1.) Assume that all the traders enter and then coordinate on playing the linear equilibrium derived in class/textbook (Gibbons). Is this a Perfect Bayesian Equilibrium? Is this a Bayesian Equilibrium? Why or why not?
2.) Now assume that those types who would not trade in the linear equilibrium with all types present do not enter. Does the auction with this reduced set of participants still have a linear equilibrium? If yes, describe it. If not, prove why not. (Hint: You need not derive the equilibrium from scratch. Just study the original linear strategies with care.)
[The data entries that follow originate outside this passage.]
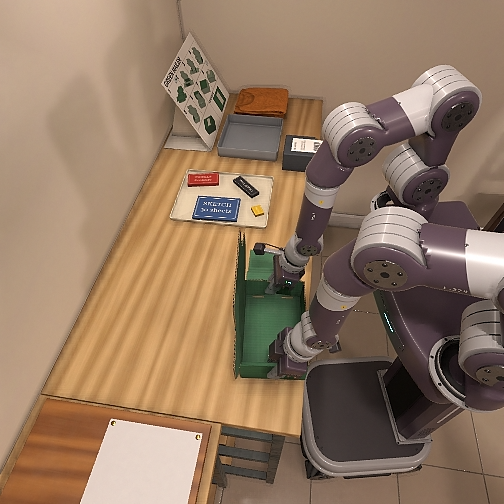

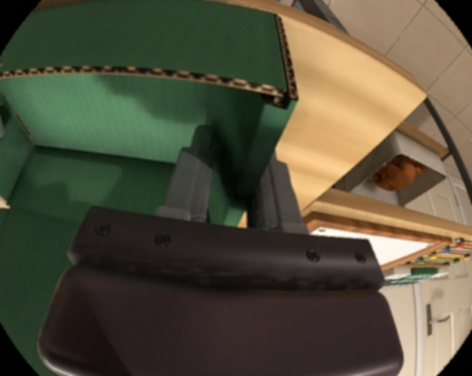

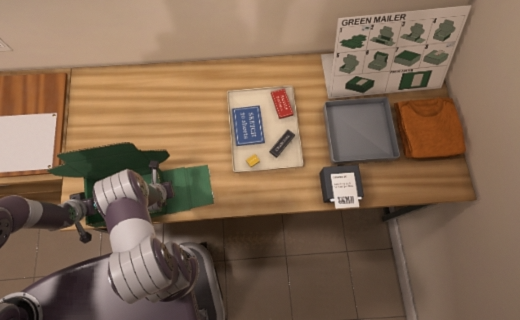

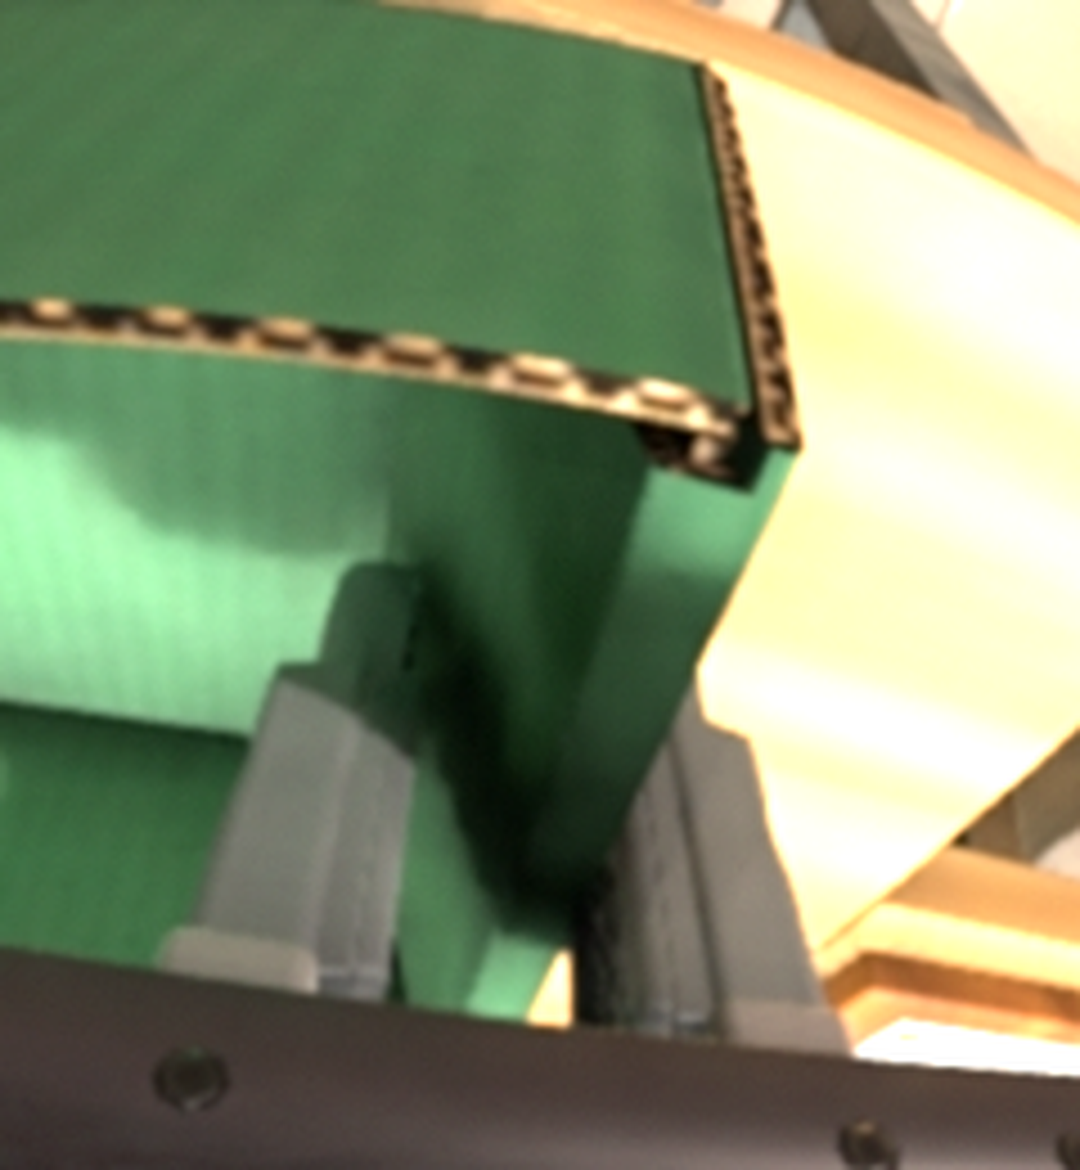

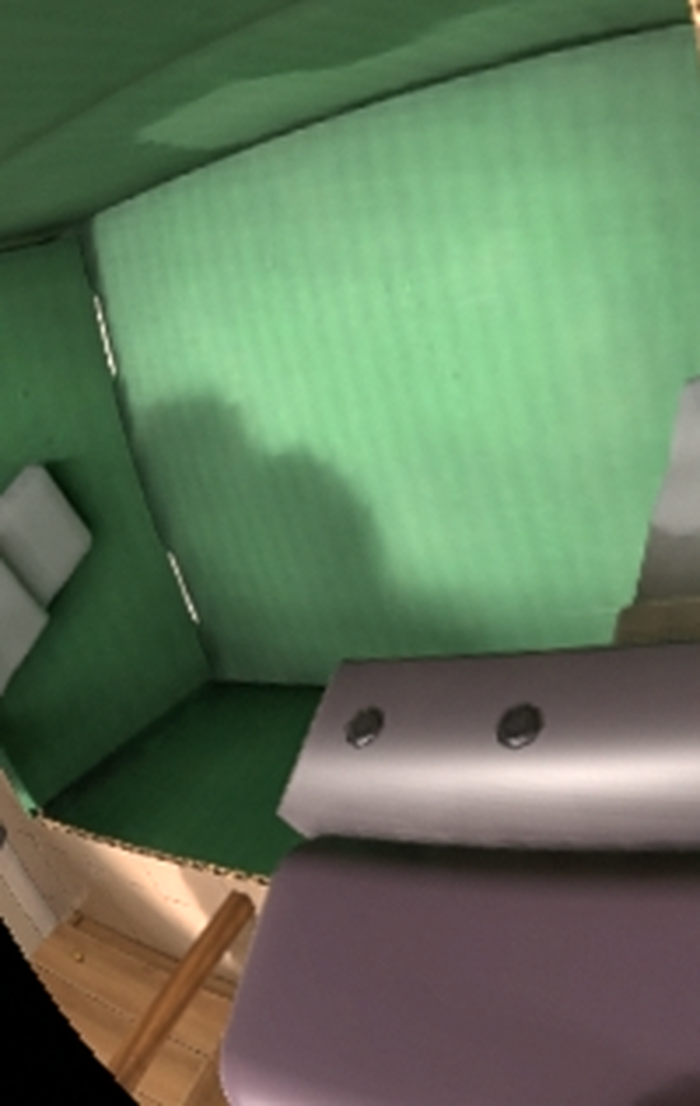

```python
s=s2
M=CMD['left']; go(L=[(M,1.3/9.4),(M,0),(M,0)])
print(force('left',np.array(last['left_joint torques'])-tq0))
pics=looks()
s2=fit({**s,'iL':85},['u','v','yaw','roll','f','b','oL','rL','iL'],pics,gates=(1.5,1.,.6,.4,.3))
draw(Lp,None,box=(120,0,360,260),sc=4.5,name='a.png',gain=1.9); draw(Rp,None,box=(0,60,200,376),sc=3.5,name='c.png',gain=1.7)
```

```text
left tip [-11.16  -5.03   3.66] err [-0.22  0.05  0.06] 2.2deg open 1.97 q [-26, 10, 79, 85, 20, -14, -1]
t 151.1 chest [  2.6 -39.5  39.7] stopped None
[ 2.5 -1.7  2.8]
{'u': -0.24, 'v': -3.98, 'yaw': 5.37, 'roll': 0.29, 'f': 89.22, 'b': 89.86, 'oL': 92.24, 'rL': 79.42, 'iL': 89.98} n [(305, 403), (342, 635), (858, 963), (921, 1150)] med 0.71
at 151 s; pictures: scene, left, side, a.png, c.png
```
3.) Disregarding the existence of types who do not participate, how does efficiency - measured (inaccurately!) as the proportion of type pairs who trade, divided by the proportion that "should" trade - change relative to the game where everyone enters?
4.) Show that for the sellers in [0, x) and the buyers in (y, 1] entering, the linear equilibrium bidding strategies will be the same, for any x and y in [0, 1].
5.) Hence, for what values of x and y will we get full efficiency (disregarding types who did not enter)?
6.) To what extent does this result agree/disagree with the basic intuition about the effect of asymmetric information on efficiency in the basic double auction model analysed in the book?